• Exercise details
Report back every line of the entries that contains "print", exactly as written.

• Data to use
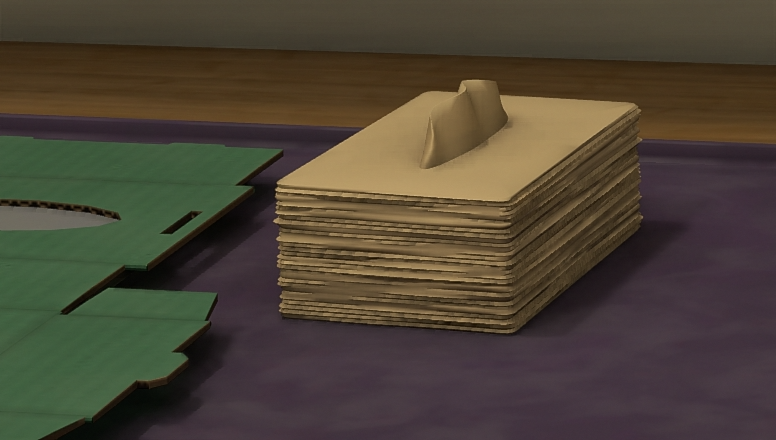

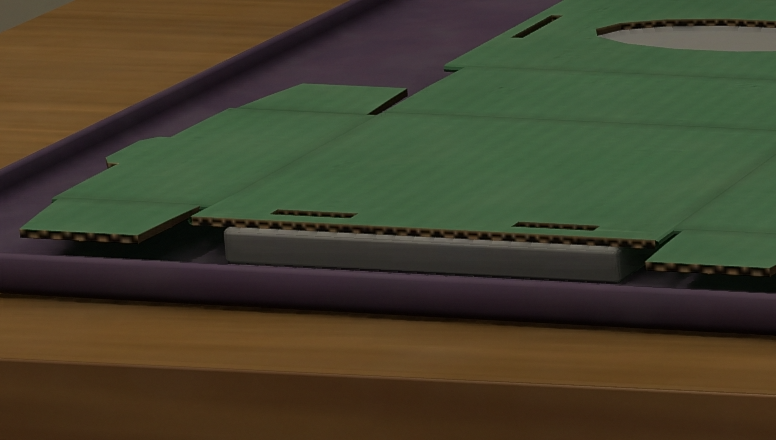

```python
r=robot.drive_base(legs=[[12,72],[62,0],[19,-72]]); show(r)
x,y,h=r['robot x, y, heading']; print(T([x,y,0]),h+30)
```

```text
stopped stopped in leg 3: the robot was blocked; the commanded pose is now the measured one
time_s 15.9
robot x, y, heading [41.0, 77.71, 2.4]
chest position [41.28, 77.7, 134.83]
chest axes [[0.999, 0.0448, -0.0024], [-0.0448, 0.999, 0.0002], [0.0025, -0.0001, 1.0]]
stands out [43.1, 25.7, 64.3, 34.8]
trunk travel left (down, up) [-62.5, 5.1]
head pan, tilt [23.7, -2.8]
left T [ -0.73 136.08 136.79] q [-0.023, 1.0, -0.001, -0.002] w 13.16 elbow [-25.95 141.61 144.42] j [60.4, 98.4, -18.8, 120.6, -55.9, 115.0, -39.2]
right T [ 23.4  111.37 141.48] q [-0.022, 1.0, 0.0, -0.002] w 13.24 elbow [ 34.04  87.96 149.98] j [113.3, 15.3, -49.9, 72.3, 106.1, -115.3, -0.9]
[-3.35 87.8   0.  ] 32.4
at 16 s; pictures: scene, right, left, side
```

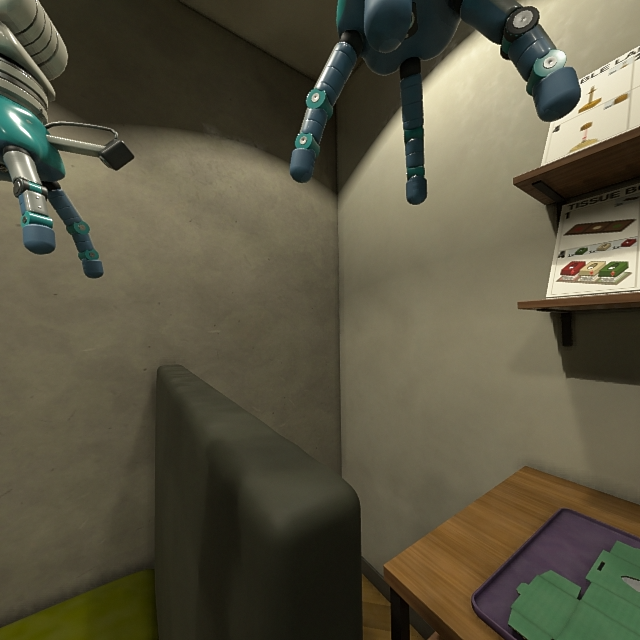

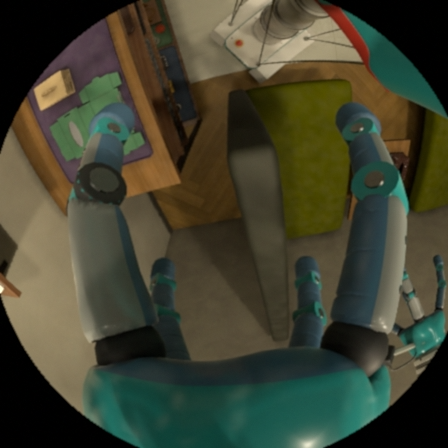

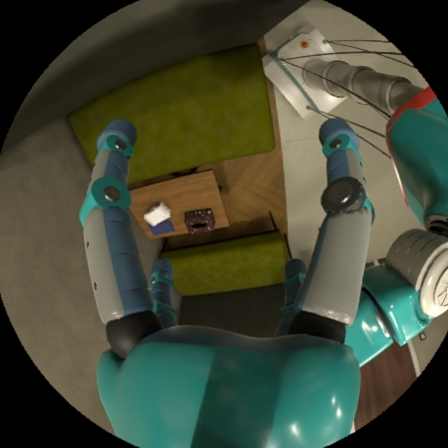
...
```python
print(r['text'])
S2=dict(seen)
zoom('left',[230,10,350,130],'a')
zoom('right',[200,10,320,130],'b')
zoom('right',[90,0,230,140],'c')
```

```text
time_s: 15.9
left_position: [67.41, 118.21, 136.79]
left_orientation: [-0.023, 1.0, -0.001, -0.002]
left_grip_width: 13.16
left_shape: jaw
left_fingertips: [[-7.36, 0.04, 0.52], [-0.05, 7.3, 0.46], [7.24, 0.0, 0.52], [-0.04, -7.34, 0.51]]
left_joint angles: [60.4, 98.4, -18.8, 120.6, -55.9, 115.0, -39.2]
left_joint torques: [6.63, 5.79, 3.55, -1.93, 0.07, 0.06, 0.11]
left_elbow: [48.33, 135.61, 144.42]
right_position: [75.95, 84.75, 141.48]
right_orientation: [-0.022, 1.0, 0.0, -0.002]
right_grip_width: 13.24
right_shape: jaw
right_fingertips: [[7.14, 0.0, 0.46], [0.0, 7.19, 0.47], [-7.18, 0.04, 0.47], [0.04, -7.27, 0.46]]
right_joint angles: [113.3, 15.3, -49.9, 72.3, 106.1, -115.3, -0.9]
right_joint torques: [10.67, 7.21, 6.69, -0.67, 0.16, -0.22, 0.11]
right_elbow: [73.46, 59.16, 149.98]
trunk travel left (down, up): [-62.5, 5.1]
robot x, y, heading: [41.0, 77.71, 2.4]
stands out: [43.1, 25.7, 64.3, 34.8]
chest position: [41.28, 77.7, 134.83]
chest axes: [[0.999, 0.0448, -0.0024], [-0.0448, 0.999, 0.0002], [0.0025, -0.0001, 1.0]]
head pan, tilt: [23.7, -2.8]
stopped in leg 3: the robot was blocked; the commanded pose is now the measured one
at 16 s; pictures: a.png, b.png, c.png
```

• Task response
x,y,h=r['robot x, y, heading']; print(T([x,y,0]),h+30)
print(r['text'])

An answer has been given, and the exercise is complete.